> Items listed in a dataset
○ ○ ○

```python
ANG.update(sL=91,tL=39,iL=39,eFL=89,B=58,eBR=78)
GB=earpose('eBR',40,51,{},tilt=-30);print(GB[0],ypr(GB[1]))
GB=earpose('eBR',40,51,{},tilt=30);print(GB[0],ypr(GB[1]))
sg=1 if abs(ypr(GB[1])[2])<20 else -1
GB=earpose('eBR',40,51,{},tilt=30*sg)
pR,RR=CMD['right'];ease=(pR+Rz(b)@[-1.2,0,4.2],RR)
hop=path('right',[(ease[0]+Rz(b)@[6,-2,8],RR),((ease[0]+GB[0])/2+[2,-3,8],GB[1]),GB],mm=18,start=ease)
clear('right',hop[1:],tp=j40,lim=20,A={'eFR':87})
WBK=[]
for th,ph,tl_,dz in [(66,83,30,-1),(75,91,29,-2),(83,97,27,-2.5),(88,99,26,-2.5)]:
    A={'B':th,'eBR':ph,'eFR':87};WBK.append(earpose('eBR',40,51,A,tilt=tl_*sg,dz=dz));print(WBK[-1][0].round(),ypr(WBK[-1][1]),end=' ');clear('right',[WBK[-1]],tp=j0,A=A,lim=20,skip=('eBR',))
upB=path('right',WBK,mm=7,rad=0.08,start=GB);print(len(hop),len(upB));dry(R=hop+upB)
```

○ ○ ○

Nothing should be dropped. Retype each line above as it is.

```python
ANG.update(sL=91,tL=39,iL=39,eFL=89,B=58,eBR=78)
GB=earpose('eBR',40,51,{},tilt=-30);print(GB[0],ypr(GB[1]))
GB=earpose('eBR',40,51,{},tilt=30);print(GB[0],ypr(GB[1]))
sg=1 if abs(ypr(GB[1])[2])<20 else -1
GB=earpose('eBR',40,51,{},tilt=30*sg)
pR,RR=CMD['right'];ease=(pR+Rz(b)@[-1.2,0,4.2],RR)
hop=path('right',[(ease[0]+Rz(b)@[6,-2,8],RR),((ease[0]+GB[0])/2+[2,-3,8],GB[1]),GB],mm=18,start=ease)
clear('right',hop[1:],tp=j40,lim=20,A={'eFR':87})
WBK=[]
for th,ph,tl_,dz in [(66,83,30,-1),(75,91,29,-2),(83,97,27,-2.5),(88,99,26,-2.5)]:
    A={'B':th,'eBR':ph,'eFR':87};WBK.append(earpose('eBR',40,51,A,tilt=tl_*sg,dz=dz));print(WBK[-1][0].round(),ypr(WBK[-1][1]),end=' ');clear('right',[WBK[-1]],tp=j0,A=A,lim=20,skip=('eBR',))
upB=path('right',WBK,mm=7,rad=0.08,start=GB);print(len(hop),len(upB));dry(R=hop+upB)
```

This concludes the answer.